The back room was a small, dimly lit place which had been partitioned off from the main shop. Several coats on hangers were suspended from hooks which had been screwed into a board that ran the length of the room. An old-fashioned hat tree held three hats. The barber took his off and made it four.

“All right, what do you want?” he asked, unbuttoning his vest.

“Everett Belder,” Bertha said, “know him?”

“The sales engineer?”

“Yes.”

“Yes. I know him. Has an office in the Rockaway Building. I’ve done his work for years.”

“Think back to last Wednesday. Was Belder in here?”

“Wednesday,” the barber said, knitting his forehead. “Let’s see... Yes, that’s right. It was Wednesday. He was in here and got quite a job done — haircut, manicure, shine, massage. Don’t do much massage work any more — seems like people are too rushed and too busy, Lord knows we are. I can’t get men and—”

“How long was he here?” Bertha asked.

The barber took off his coat and vest, carefully fitted them to a wooden coat hanger and put the coat hanger back on the hook. “Must have been here an hour and a half in all,” he said, taking a white barber’s jacket from another hanger and struggling his right arm into it.

“Know the exact time?” Bertha asked.

“Why, yes. Mr. Belder doesn’t like to wait. He comes in during the slack time — along about eleven o’clock in the morning. He was a little late Wednesday; got in just before half-past eleven. I remember now. There was a high fog that day with a raw wind. He had his overcoat with him. The sun came out shortly after he got in the chair and we talked about the wind blowing the fog away. When he left, he left his overcoat. That’s it hanging on the hook over there. I rang him up and told him I had it, and he said he’d come by and pick it up... Say, what difference does it make? Why are you checking up on him?”

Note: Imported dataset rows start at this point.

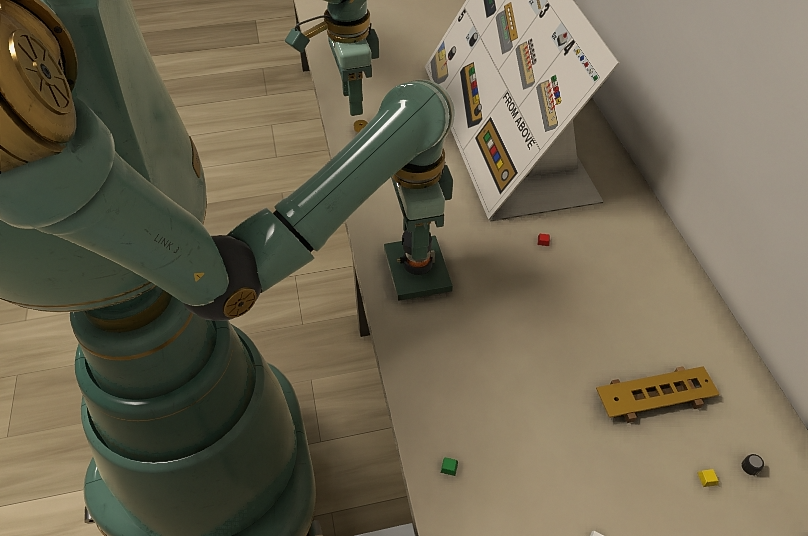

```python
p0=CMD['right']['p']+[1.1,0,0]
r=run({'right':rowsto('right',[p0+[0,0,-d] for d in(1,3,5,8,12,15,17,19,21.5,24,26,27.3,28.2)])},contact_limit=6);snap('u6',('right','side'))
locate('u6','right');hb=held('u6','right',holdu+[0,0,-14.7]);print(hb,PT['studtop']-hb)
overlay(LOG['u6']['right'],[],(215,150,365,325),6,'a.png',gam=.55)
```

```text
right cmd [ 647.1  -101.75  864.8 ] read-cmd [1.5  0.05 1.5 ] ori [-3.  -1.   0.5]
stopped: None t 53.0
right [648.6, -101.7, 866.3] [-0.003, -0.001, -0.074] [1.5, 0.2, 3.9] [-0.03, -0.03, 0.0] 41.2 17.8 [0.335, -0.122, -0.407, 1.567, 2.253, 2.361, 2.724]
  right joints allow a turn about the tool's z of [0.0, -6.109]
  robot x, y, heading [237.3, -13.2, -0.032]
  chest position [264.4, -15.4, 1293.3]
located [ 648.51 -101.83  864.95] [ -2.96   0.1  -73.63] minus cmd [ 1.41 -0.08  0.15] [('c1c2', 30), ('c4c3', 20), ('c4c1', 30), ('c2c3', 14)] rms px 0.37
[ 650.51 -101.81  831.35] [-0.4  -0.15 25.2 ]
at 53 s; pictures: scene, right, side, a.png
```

“I’m not checking up on him,” Bertha said. “I’m just trying to help him.”

“He hiring you?”

Bertha said, “I told you I’m trying to help him. Has anyone else been in here asking questions about him?”

The man shook his head.

“They probably will,” Bertha said.

“I remember seeing in the papers, now, there’d been some trouble up at his house. A maid fell down the cellar stairs and killed herself, didn’t she?”

“Something like that.”

“This anything to do with that?”

Quite apparently the man had been too tired to give much thought to Bertha’s first questions. He had answered them while changing his clothes, anxious to get rid of her so he could finish up with the afternoon rush. Now, as he turned inquisitor, he was beginning to become suspicious.

Bertha glared him into submission. “What possible connection would there be between the time that he came by your barber shop and a maid falling down the stairs?”

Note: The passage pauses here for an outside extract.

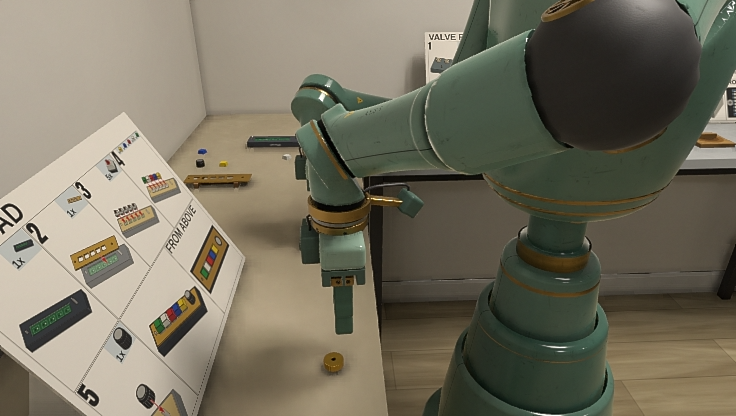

The barber thought that over while he was buttoning the white jacket. “Nothing, I guess. I was just wondering. That’s all I know about Belder’s last visit here.”

Bertha followed him out of the little room with a meek docility which would have aroused Sergeant Sellers’ instant suspicions, but the barber had already forgotten her by the time he took up his position behind his chair.

“Who’s next?” he asked.

A man got up, started for the barber’s chair. Bertha, her hand on the doorknob, said, “I left my purse in there,” and started for the back room.

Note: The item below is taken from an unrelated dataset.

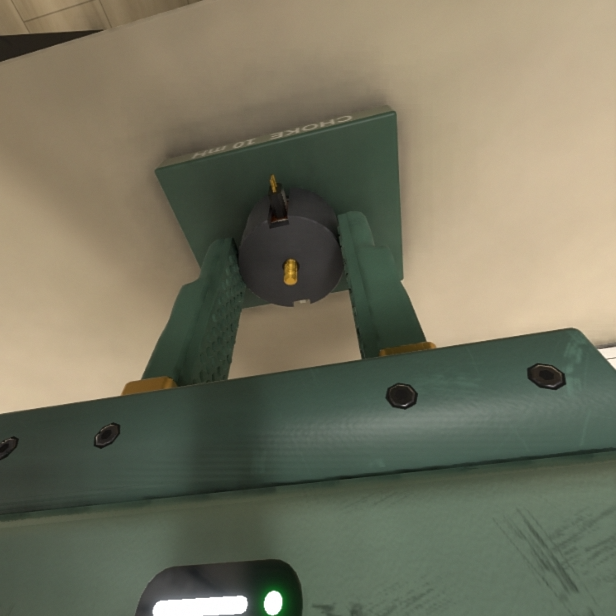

The barber glanced after her, then devoted his attention to whipping a white cloth around the neck of his customer. “Hair trim?” he asked.

Bertha had all the time she needed in the back room. She went over to where Everett Belder’s overcoat was hanging and began a methodical search of the pockets.

There was a handkerchief and a half-used paper of matches in the left pocket. The right-hand pocket held a pair of gloves and a spectacle case of the kind that snaps shut.

Bertha casually opened the spectacle case.

There were no glasses on the inside — only a removable gold bridge containing two teeth.

Bertha picked up the purse she had purposely left on the small table, opened it, dropped in the spectacle case and walked out through the barber shop.

“Good day,” the man said mechanically. “Come again.”

“Thank you,” Bertha told him, “I will.”